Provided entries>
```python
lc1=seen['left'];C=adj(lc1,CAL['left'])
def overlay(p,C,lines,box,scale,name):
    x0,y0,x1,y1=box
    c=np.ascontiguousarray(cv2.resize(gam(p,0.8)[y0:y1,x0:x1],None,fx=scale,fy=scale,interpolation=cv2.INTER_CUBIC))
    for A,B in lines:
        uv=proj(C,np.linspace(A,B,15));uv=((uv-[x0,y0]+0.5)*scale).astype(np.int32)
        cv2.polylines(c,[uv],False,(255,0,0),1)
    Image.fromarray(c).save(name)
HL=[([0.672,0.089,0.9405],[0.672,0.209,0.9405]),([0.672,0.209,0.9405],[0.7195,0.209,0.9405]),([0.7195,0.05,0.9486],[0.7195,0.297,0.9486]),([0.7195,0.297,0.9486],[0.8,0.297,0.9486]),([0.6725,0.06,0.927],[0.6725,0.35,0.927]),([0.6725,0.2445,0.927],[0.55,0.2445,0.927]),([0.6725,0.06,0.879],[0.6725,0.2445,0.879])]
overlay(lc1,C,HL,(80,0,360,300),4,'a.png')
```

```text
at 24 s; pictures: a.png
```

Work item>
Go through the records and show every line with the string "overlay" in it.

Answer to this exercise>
def overlay(p,C,lines,box,scale,name):
overlay(lc1,C,HL,(80,0,360,300),4,'a.png')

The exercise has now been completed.